Die Opposition in Berlin reagierte unterschiedlich auf das von Kanzlerin Angela Merkel (CDU) angekündigte Rettungspaket. Die FDP will das Vorgehen der Bundesregierung konstruktiv begleiten. "Wir werden gleichzeitig aber darauf achten, dass die Gelder der Steuerzahlerinnen und Steuerzahler vernünftig und kontrolliert eingesetzt werden, denn Blankoschecks kann es zulasten der Steuerzahler natürlich niemals geben", mahnte Parteichef Guido Westerwelle.
Forderung: Managergehälter begrenzen
Die Grünen forderten Nachbesserungen. Nach einer Kapitalhilfe für die Banken müsse der Staat direkten Einfluss auf die Institute bekommen, forderte Grünen-Fraktionschef Fritz Kuhn. Der Staat dürfe nicht nur stimmlose Aktien übernehmen, sondern müsse einen wesentlichen Einfluss auf die Geschäftspolitik erhalten. Fraktionschefin Renate Künast forderte eine Begrenzung der Managergehälter in den Banken. Sie sprach von Risiken in Höhe von 100 Milliarden Euro, die wegen des Rettungspakets im Haushalt niedergelegt werden müssten.
Das Kabinett hatte das Rettungpaket, das bereits Ende dieser Woche Gesetz sein soll, am Montag gebilligt. Bundeskanzlerin Angela Merkel sagte, nur so könne das Vertrauen in die Finanzmärkte wieder hergestellt werden. "Wenn der Staat nicht eingegriffen hätte, wären die Folgen unabsehbar gewesen."
Strenge Auflagen für die Banken
Von dem Gesamtvolumen von einer halben Billion Euro sind Steinbrück zufolge 400 Milliarden als Bürgschaften vorgesehen, die zunächst nicht mit realem Geld unterfüttert sind.

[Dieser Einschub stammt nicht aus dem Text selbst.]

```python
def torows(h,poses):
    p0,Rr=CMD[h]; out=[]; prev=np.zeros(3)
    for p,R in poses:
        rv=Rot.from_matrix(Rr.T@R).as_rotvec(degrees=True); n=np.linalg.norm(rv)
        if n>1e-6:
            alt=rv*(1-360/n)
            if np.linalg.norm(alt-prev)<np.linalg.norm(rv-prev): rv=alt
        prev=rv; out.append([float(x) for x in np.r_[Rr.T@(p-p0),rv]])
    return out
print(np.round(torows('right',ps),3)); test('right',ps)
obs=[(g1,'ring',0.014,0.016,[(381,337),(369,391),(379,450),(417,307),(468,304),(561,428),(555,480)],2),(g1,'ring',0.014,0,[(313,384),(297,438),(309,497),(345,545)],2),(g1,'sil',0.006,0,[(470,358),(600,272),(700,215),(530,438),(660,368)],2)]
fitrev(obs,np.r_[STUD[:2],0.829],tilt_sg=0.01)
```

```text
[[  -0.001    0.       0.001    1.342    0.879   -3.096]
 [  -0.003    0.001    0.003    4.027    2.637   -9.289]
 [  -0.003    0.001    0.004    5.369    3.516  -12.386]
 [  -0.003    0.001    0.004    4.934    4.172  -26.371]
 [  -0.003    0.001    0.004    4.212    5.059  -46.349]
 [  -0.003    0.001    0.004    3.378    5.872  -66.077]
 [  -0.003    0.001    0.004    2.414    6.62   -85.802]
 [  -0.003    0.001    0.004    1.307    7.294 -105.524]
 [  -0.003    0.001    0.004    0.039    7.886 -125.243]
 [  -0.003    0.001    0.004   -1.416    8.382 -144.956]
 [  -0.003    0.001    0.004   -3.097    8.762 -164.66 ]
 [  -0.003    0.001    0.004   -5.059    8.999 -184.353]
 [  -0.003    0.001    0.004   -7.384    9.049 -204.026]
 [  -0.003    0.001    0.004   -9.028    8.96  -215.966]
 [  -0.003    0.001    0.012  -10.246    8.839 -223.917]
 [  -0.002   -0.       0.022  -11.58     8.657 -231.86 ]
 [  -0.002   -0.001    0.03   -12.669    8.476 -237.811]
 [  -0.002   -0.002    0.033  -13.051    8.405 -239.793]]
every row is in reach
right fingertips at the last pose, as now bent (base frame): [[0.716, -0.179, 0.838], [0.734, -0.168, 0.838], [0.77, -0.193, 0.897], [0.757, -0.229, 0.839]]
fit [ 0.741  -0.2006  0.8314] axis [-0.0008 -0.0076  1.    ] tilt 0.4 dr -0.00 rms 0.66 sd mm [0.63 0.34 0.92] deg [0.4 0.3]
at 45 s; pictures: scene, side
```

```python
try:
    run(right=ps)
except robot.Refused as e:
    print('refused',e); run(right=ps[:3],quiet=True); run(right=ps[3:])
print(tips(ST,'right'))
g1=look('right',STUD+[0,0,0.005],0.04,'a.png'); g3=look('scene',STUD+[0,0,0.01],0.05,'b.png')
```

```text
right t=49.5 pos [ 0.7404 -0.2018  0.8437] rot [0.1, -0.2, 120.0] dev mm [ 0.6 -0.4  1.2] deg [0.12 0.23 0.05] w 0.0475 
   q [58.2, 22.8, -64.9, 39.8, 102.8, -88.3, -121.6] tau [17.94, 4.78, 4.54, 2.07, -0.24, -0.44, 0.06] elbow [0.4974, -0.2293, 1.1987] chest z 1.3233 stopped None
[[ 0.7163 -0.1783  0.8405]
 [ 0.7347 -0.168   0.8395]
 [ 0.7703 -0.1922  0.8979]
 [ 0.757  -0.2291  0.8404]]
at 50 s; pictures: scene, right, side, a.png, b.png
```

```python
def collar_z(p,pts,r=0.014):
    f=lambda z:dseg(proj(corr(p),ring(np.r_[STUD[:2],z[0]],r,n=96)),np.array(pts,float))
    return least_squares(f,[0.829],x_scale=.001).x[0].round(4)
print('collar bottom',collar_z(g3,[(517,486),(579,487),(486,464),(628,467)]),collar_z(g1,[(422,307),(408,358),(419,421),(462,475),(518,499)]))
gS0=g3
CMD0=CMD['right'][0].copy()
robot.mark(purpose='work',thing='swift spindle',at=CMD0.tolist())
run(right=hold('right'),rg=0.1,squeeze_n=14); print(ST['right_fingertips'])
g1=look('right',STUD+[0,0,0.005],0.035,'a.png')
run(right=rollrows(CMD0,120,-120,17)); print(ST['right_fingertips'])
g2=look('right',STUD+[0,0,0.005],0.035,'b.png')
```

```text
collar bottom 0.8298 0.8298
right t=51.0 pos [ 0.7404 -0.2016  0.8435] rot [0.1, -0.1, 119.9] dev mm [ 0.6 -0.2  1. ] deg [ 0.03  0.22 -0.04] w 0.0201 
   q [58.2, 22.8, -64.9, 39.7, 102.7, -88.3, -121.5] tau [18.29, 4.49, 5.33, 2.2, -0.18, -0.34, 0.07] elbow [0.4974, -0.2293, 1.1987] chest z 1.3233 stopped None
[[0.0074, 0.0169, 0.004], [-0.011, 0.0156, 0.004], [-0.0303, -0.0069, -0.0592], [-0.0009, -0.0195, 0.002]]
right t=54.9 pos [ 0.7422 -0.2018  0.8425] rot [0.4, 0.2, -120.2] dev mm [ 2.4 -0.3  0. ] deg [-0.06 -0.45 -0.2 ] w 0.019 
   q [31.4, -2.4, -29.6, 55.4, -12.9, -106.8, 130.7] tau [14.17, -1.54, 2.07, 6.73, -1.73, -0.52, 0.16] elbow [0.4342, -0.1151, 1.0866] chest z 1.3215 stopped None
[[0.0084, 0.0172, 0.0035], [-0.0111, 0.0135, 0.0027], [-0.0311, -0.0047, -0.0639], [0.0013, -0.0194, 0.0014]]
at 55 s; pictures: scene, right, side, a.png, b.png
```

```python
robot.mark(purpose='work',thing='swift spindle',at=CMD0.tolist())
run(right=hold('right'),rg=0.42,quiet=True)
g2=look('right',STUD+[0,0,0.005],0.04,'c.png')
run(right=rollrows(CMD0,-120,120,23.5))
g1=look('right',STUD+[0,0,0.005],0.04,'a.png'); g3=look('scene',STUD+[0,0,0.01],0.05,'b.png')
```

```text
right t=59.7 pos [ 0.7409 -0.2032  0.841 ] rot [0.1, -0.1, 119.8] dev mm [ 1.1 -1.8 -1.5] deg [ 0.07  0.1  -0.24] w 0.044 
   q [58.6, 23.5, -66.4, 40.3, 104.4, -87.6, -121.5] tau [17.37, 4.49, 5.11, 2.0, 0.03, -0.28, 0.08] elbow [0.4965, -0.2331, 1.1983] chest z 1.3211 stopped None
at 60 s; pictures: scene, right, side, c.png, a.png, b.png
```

Die staatlichen Garantien sollen die Banken dazu bringen, sich gegenseitig wieder Geld zu leihen, wie Steinbrück sagte. 100 Milliarden Euro hingegen muss der Staat neu als Schulden aufnehmen. Von dieser Summe sollen 20 Milliarden Euro dafür eingesetzt werden, erwartete Ausfälle bei den Bürgschaften zu finanzieren. Bis zu 80 Milliarden Euro stehen als Rekapitalisierungshilfe zur Verfügung; der Bund kann also für diese Summe Anteile an angeschlagenen Banken übernehmen, die nach der Krise aber womöglich wieder zu Geld zu machen sind. Für die Kapitalspritze müssen die Banken strenge Auflagen akzeptieren und zum Beispiel Vorstandsgehälter und Boni begrenzen, wie Steinbrück sagte. Für die Staatsgarantien werden Gebühren fällig.